LSC Communications, Inc. announced Tuesday morning it will close its Glasgow location along with two other plants in a move to "strengthen the Company's manufacturing platform by significantly reducing costs and improving utilization across" the company's production facilities. 

Along with the Glasgow plant, which is located at 120 Donnelly Drive as it was known as R.R. Donnelley until 2016, LSC announced via a news release on its website that it will close facilities in Strasburg, Virginia and Mattoon, Illinois. 

The plants are expected to be closed by July. 

“LSC continues to take actions to capitalize on our greatest value drivers while optimizing our platform to efficiently and effectively deliver the best products and services for our clients,” said Thomas J. Quinlan III, LSC’s Chairman, Chief Executive Officer and President, in the news release.

“The actions we announced today represent another step in our proactive efforts to address the significant structural changes in the industry. With many print titles moving to a fully digital platform, decreasing their frequencies, page and/or run counts, or closing entirely, our strategy is to further align our platform with these industry trends." 

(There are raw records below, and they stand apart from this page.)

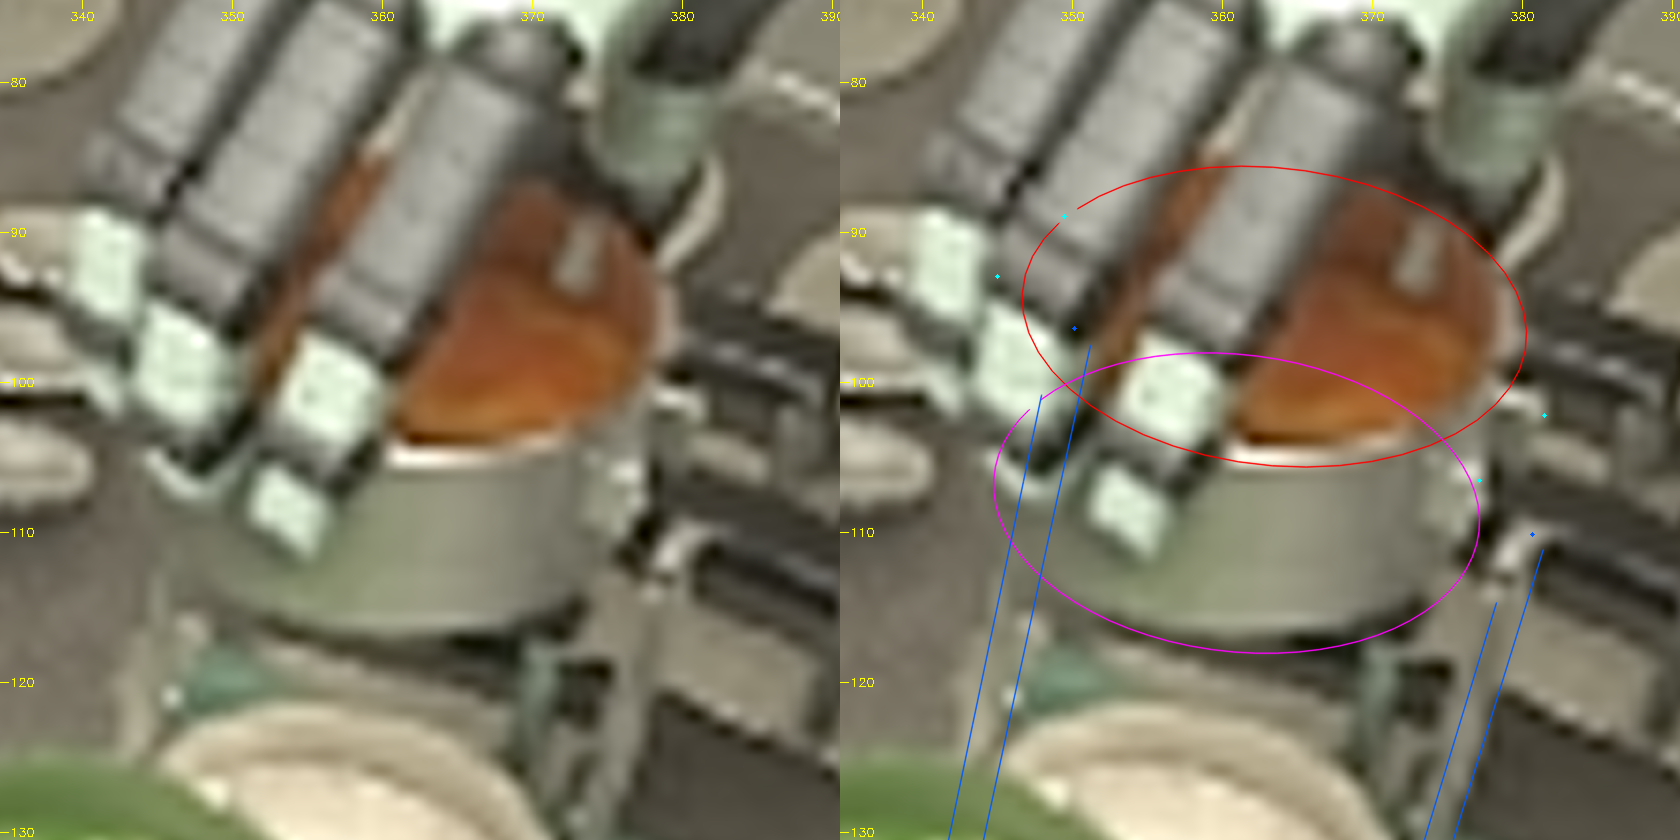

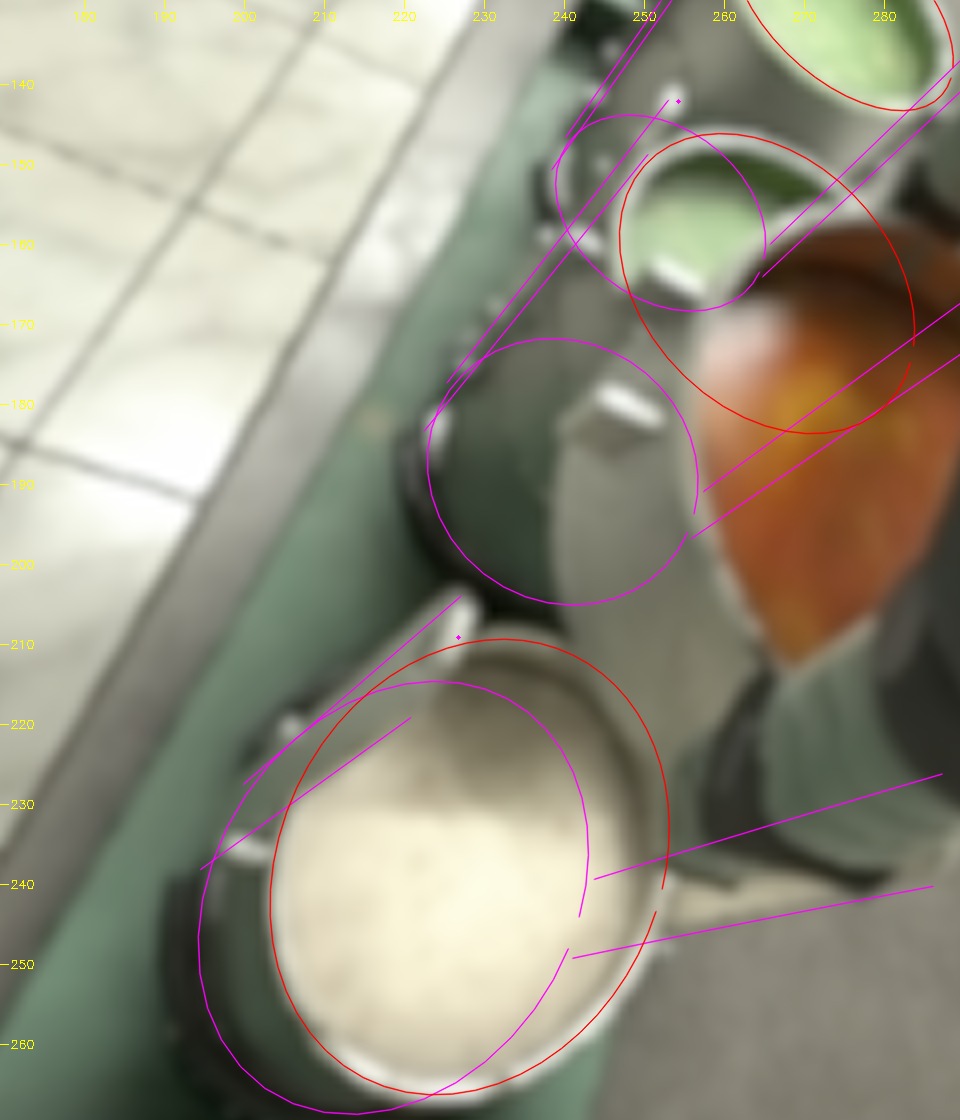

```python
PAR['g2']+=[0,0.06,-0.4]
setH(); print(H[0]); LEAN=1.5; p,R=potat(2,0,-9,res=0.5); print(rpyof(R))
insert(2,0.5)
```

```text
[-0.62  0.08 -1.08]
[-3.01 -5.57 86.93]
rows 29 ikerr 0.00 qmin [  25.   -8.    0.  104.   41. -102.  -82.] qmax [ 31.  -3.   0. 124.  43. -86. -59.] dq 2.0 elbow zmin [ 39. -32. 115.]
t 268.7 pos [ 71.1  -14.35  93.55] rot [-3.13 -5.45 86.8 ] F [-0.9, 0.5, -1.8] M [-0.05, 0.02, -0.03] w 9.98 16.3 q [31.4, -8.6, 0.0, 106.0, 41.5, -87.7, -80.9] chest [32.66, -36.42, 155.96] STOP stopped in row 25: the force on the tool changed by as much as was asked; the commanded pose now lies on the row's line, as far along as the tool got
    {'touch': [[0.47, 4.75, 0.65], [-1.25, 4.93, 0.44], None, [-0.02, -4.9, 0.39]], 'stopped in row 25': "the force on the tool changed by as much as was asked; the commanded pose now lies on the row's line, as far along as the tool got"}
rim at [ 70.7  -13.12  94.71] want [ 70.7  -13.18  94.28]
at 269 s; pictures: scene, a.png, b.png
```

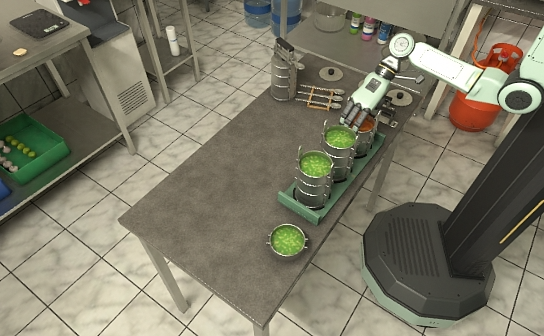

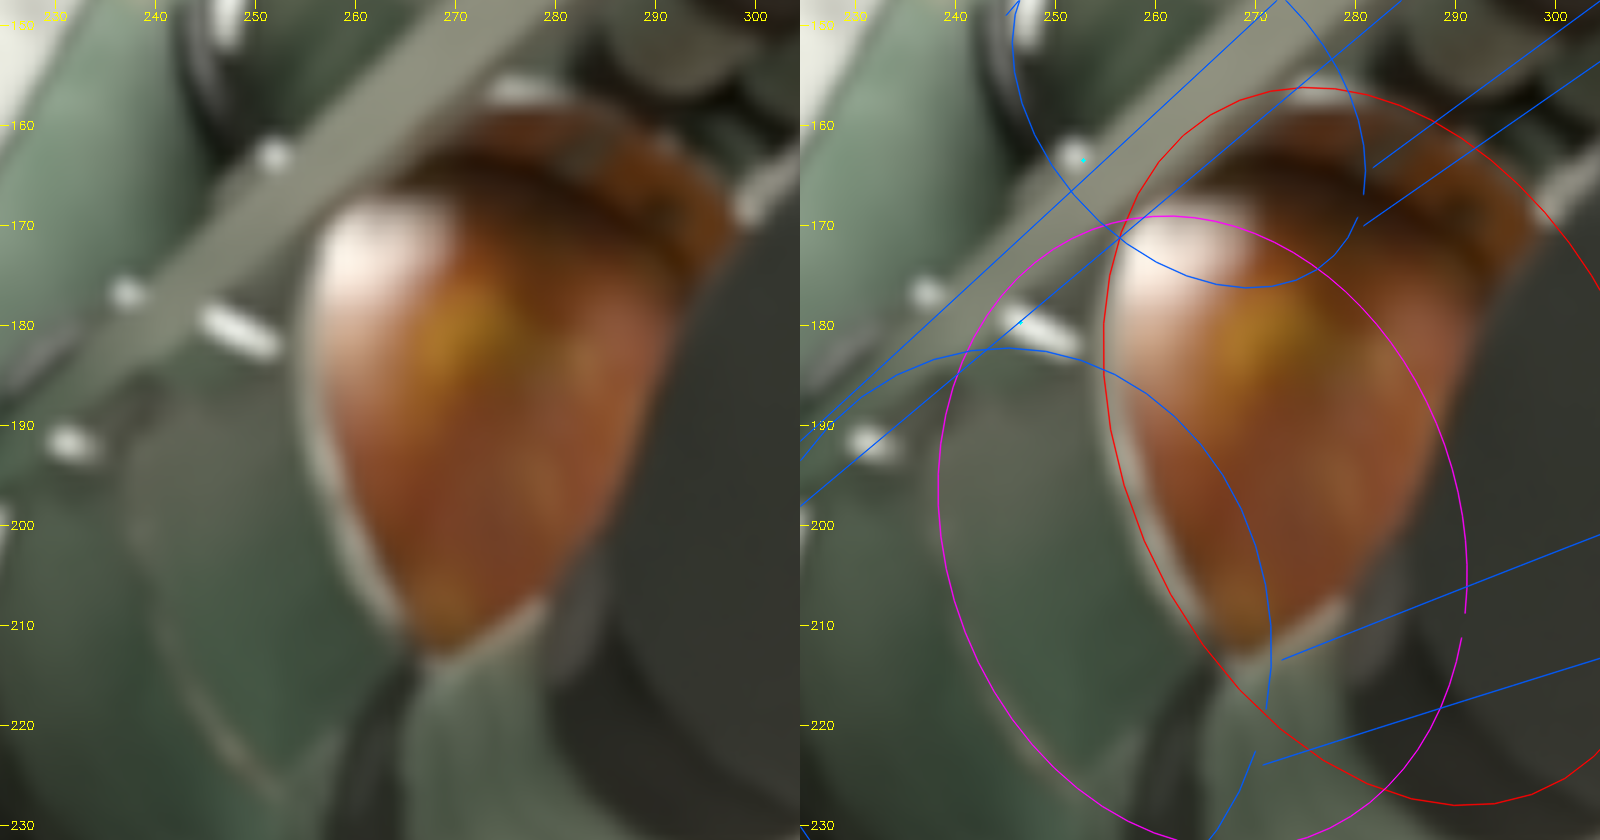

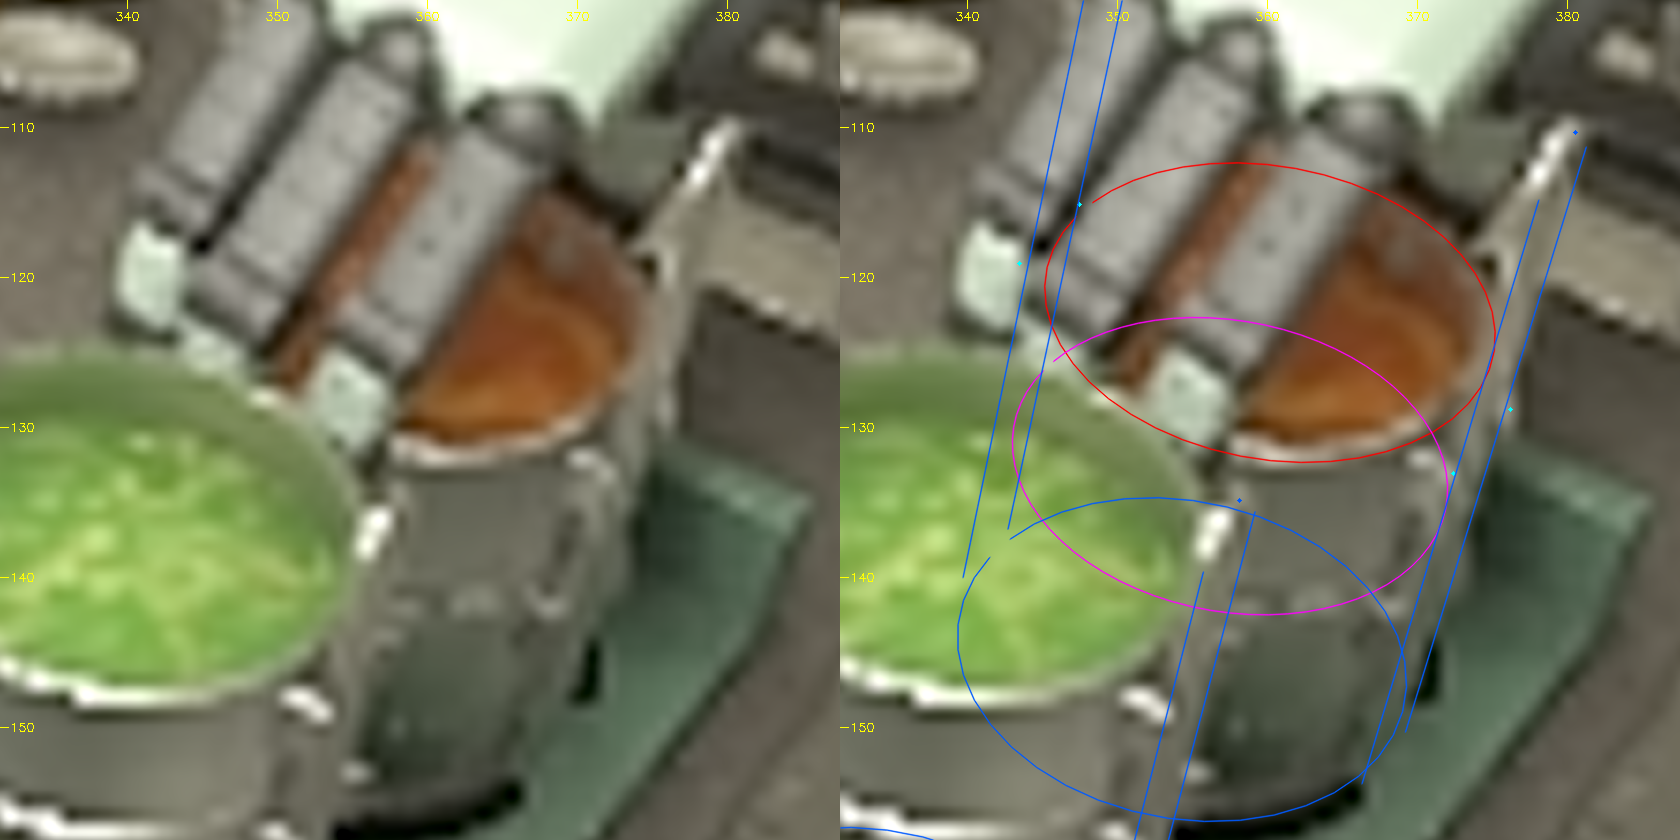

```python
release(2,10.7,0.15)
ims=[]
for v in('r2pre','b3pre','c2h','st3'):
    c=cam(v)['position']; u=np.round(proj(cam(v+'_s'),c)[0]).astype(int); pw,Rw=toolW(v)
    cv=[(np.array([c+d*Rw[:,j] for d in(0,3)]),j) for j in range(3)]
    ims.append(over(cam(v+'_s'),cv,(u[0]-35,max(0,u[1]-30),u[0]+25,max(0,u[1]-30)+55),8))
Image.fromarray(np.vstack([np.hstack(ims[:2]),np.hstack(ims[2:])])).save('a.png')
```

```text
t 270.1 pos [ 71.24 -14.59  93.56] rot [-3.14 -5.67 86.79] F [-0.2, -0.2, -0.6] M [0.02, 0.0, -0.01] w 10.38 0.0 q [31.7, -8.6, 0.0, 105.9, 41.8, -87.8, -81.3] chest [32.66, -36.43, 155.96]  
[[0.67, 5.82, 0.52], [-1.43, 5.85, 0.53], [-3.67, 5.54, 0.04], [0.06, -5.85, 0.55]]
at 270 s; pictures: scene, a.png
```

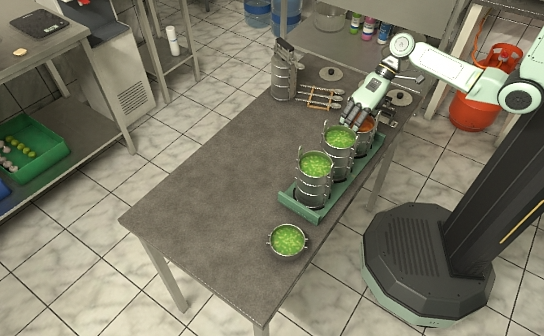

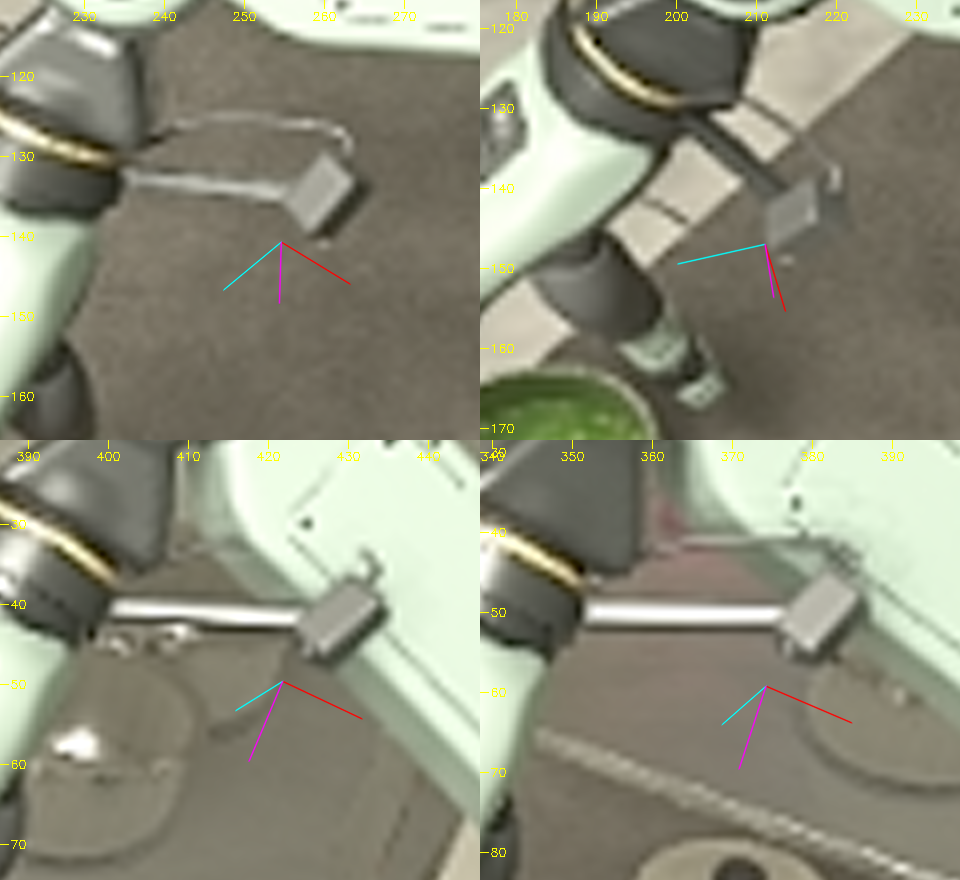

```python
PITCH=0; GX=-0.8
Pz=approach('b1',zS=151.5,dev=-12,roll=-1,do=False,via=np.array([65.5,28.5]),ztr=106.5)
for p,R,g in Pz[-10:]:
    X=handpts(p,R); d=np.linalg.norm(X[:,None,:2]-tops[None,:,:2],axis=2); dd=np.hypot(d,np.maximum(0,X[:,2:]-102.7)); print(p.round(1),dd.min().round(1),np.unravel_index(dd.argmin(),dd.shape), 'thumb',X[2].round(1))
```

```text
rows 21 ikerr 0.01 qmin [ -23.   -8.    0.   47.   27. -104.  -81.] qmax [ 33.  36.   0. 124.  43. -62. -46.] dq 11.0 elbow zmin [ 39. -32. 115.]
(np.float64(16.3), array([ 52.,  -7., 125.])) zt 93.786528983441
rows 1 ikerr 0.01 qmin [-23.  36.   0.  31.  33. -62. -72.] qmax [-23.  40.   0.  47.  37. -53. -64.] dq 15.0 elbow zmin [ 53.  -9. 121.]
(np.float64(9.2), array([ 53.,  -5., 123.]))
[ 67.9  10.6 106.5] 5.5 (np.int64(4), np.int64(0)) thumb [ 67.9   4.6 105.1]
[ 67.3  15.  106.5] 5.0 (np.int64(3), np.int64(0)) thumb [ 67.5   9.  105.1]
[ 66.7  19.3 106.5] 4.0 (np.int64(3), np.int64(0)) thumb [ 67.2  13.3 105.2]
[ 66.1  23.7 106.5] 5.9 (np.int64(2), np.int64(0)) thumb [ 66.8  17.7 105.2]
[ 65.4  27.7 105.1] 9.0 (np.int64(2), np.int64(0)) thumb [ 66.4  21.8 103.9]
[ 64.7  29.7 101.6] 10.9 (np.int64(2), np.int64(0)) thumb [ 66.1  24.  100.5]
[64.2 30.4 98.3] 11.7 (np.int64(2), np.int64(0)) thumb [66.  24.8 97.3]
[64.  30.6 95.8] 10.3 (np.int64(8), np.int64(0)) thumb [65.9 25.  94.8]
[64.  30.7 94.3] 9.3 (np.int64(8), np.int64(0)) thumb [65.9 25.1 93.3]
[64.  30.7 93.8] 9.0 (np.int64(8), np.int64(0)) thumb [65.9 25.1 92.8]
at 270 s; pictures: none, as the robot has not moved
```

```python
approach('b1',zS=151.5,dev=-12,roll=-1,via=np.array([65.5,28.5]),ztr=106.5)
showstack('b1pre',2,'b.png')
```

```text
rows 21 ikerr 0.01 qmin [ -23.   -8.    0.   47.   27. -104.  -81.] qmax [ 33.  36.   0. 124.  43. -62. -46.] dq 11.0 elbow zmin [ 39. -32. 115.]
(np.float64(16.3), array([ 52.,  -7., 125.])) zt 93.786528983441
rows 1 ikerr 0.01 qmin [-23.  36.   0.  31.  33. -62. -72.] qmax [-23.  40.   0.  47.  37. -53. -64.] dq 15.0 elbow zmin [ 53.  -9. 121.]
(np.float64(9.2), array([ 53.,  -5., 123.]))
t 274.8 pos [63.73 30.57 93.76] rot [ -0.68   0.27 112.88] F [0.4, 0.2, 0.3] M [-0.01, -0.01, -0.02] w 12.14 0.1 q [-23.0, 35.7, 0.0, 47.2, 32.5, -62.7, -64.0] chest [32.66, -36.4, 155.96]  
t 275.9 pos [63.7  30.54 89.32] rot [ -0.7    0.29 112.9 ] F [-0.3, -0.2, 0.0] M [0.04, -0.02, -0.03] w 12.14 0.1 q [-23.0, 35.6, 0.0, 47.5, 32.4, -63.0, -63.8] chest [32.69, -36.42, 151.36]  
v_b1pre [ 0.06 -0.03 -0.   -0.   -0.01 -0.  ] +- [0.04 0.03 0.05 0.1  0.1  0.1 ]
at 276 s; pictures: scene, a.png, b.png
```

The action coincides with LSC's moves to strengthen the "operational and financial position" of the company since it terminated its merger agreement with Quad/Graphics last July, the news release said. 

LSC will have closed eight facilities including the most recent announcement resulting in a reduction of its workforce by 2,500 employees. The news release doesn't state how many employees will be affected by the Glasgow closure. The Daily Times has left messages with LSC seeking additional information. 

"It is always difficult to make business decisions that impact our employees and the communities in which we operate, and we are committed to supporting employees impacted by these closings with severance packages and transition assistance as well as potential relocation opportunities," Quinlan said.